There was an article recently on Bloomberg. The title of the article is: “How to avoid the consequences of QE3”. While it is nice to see this topic discussed on something other than a libertarian/ hard money website, I also have a problem with the premise.
Parts of the article really are good. It points out that QE3 debases the dollar. Then it points out that the low interest rates make it hard for senior citizens and others trying to live from their savings.
The article then goes on to discuss ways to invest. This includes foreign stocks, foreign bonds, and certain individual sectors. While the author warns of potential problems in China, he still basically recommends buying Chinese stocks.
Unfortunately, in an article about QE3 and investing, the author doesn’t come out and recommend investing in gold or gold related stocks. He does mention gold, but only to compare it to foreign bonds. He says that “Foreign bonds are like gold with yield.” This is a ridiculous statement and I won’t waste the taps on my keyboard to refute it.
So the author identifies some of the problems with QE3 and is basically correct about them. Unfortunately, I’m not a big fan of his remedies, especially in leaving out gold. However, my major disagreement is with the premise of the whole article. It is really in the title.
I don’t believe it is possible to avoid the consequences of QE3. I think the best you can hope for is to minimize the consequences as best as possible. QE3 will negatively impact virtually everyone. It isn’t just a matter of inflation and low interest rates.
QE3 is massive monetary inflation. It is a bank bailout. It also allows the federal government to continue spending money it doesn’t have. If the Fed would stop with all of its quantitative easing sessions, then interest rates would rise and Congress would have to cut spending.
Whenever there is monetary inflation, particularly on such a massive scale, it leads to a misallocation of resources. This can be called malinvestment. It is directing resources to uses that wouldn’t have been preferred by consumers in a free market. Monetary inflation is a hindrance to our standard of living. It makes the general population poorer (or less rich) than it would have otherwise been.
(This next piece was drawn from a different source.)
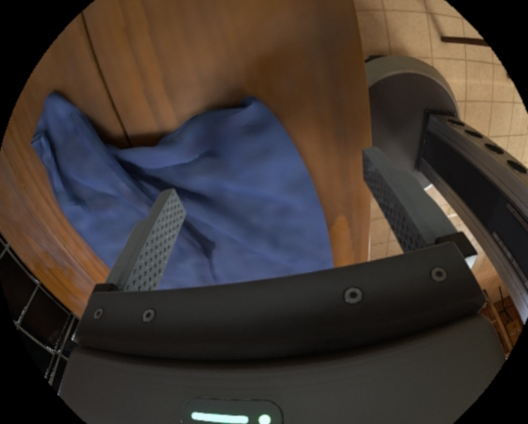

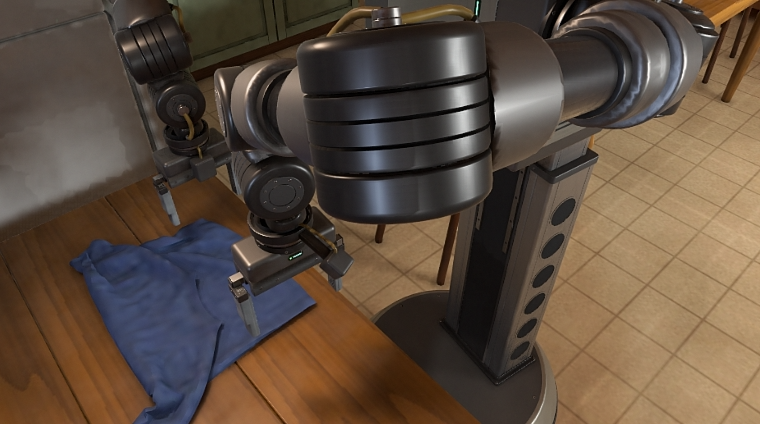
So, yes, you can and should invest to protect yourself from the harmful effects of massive monetary inflation. This would include gold, silver, oil, some stocks, real estate, and many other hard assets. You may or may not gain in real terms from these investments, but at least you will lose less than the guy who has his investments and savings denominated in dollars (such as bonds and savings accounts).
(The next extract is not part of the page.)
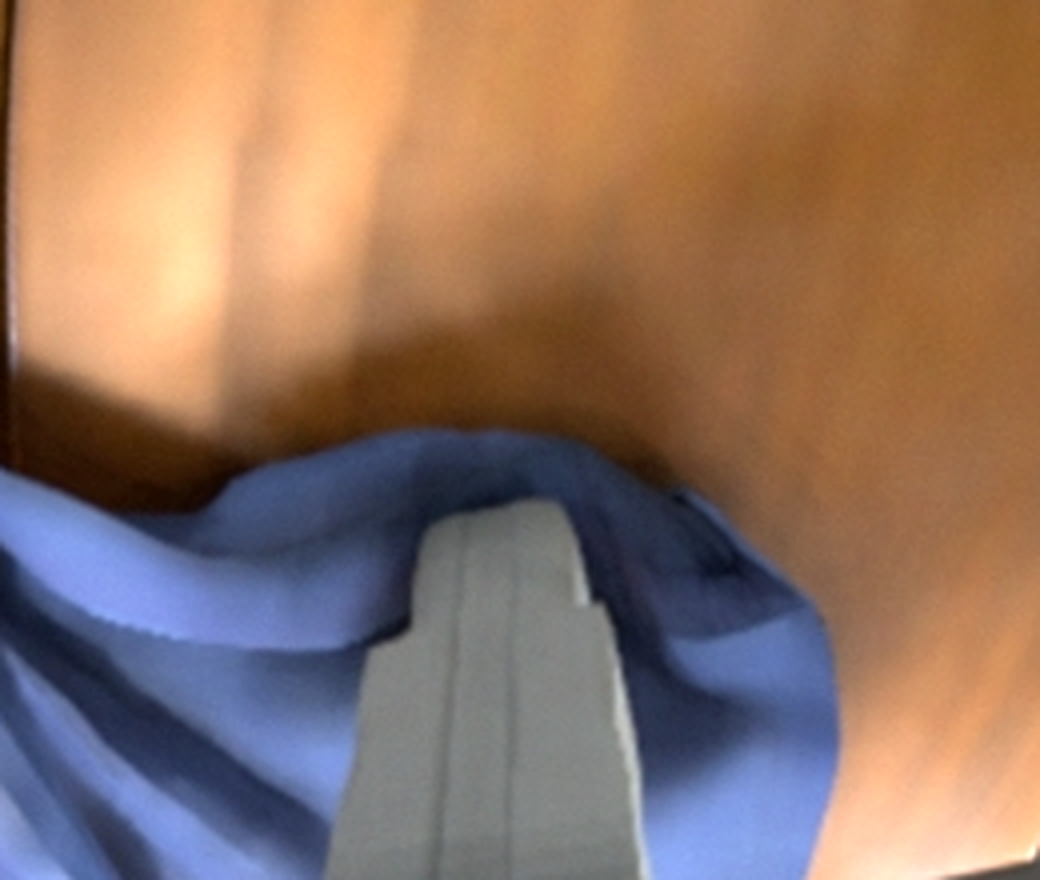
But while you can somewhat protect yourself with your investments, you will be worse off from QE3. There is no way to avoid all of the consequences. You may not ever directly see the consequences, but being a good economist means seeing the long-term unseen consequences. There will be less production. There will be less capital investment. There will be less in the way of technological advances and new product development. Just for example, if there were no QE3, maybe we would have seen an iPhone that could drive your car for you. Maybe we would have seen a robot that could do your laundry and dishes for you, including putting them away. But instead, resources were wasted or put to less productive uses as deemed by politicians in DC.
In conclusion, you should be aware of QE3 and the potential bad effects. You should try to hedge against it with your investments in any way you can. But don’t think that you can avoid the bad consequences of it. We will all pay for these mistakes.